Use batch processing
Consider using SQS as a broker for your Lambda function. By defining a queue as a destination instead of a Lambda, you get the ability to process multiple events at once, aka batch processing. It will reduce the number of function calls in total.
As we have seen before, the use of a content delivery network (CDN) such as Amazon CloudFront is a common strategy to decrease web page load time, reduce bandwidth costs, reduce the load on web servers and mitigate the impact of DDoS attacks. In addition, CloudFront is a platform for deploying AWS WAF. AWS WAF is a web application firewall that helps protect your application from DDoS attacks by giving you control over what traffic to allow or block by defining custom security rules (also called ACLs).
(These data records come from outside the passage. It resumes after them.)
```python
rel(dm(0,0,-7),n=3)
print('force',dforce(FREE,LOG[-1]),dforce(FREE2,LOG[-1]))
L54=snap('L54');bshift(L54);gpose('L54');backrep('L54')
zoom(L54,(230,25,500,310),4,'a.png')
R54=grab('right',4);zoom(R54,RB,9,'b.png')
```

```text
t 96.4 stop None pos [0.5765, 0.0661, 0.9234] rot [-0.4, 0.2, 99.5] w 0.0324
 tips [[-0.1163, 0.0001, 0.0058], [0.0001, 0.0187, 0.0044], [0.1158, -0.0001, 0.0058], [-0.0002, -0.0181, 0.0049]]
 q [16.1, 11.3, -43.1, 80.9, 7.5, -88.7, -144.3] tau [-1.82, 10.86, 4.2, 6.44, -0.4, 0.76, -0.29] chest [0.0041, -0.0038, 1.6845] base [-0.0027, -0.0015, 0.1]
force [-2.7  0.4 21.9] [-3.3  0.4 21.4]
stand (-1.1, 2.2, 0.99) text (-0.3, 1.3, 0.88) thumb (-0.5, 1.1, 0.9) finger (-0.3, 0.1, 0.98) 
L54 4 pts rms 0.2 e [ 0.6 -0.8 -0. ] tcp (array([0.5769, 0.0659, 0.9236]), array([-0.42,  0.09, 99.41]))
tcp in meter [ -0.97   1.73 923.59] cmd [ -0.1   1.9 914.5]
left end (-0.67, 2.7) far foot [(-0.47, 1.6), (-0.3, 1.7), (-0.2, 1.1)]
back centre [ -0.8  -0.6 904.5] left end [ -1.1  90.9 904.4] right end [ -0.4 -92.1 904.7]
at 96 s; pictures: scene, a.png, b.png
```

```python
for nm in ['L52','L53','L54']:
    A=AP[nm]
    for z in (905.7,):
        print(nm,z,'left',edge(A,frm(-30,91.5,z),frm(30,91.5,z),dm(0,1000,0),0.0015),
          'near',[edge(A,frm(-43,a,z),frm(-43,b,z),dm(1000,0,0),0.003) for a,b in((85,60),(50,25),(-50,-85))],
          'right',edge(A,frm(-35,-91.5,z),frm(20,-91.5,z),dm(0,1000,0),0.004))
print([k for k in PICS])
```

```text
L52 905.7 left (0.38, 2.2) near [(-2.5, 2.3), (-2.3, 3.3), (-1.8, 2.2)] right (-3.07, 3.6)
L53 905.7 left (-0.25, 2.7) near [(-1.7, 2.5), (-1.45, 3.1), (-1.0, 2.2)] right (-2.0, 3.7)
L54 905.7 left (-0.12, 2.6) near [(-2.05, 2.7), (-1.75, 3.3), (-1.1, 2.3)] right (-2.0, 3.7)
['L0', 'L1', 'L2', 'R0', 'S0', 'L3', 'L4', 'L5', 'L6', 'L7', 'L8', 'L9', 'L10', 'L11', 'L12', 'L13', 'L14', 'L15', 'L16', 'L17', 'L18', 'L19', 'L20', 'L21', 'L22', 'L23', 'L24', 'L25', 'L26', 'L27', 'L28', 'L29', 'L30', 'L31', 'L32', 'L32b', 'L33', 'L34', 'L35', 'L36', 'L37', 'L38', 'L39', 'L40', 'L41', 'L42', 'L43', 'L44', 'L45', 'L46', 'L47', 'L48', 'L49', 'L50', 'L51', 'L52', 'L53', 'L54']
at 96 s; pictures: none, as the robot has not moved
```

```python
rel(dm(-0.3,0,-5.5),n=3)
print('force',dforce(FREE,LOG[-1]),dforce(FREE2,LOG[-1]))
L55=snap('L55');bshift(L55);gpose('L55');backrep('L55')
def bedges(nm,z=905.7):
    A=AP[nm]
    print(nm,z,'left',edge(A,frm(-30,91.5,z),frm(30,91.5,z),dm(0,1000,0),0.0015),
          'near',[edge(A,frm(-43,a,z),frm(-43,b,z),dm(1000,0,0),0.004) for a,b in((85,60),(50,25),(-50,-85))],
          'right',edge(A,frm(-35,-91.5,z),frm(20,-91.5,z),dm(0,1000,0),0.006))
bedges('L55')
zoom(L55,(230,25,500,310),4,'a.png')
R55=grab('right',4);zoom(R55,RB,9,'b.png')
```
HTTP and HTTPS requests sent to CloudFront can be monitored, and access to application resources can be controlled at the edge locations using AWS WAF. Based on the conditions you specify in the AWS WAF, such as the IP addresses from which the requests originate or the values of query strings, traffic can be allowed, blocked, or allowed and counted for further investigation.
The minimum threshold that you can set for a speed-based WAF rule is 2000 requests per 5-minute period. If you want to apply aggressive IP-based rules, you will, unfortunately, have to write your own solution.
Also, using AWS CloudFront, you also get Standart Protection from AWS Shield out of the box. AWS Shield identifies usage spikes before even it reaches your gateway or ELB.
Use API keys on API Gateway
You can use API keys if it is appropriate for your application. Users will have to pass the key inside the HTTP header. Without a valid key, an attacker cannot access the API Gateway. In this case, AWS will bear the main burden of the attack.
Use API Gateway Usage Plans
The usage plan allows us to set parameters to restrict the use of your API. This is essentially similar to throttling but not at the application level, but at the API level and stage level.
Throttling is done using the "Token Bucket" model. The bucket is large enough to hold the number of markers denoted by the Burst value and get new markers at a given speed. Each API query removes one marker from the bucket. Using Token Bucket allows you to have APIs that support a constant flow of requests with the ability to meet random bursts.
The quota is to limit the number of requests for a certain interval, such as a day, week, or month. When using this quota, requests are no longer accepted for a given period of time.
In summary, AWS Lambda is designed for high availability and is backed by a huge AWS infrastructure that runs in scale.
There is no complete or perfect solution from DDoS. All that can be done is to take preventive measures and respond quickly and effectively when the attack takes place.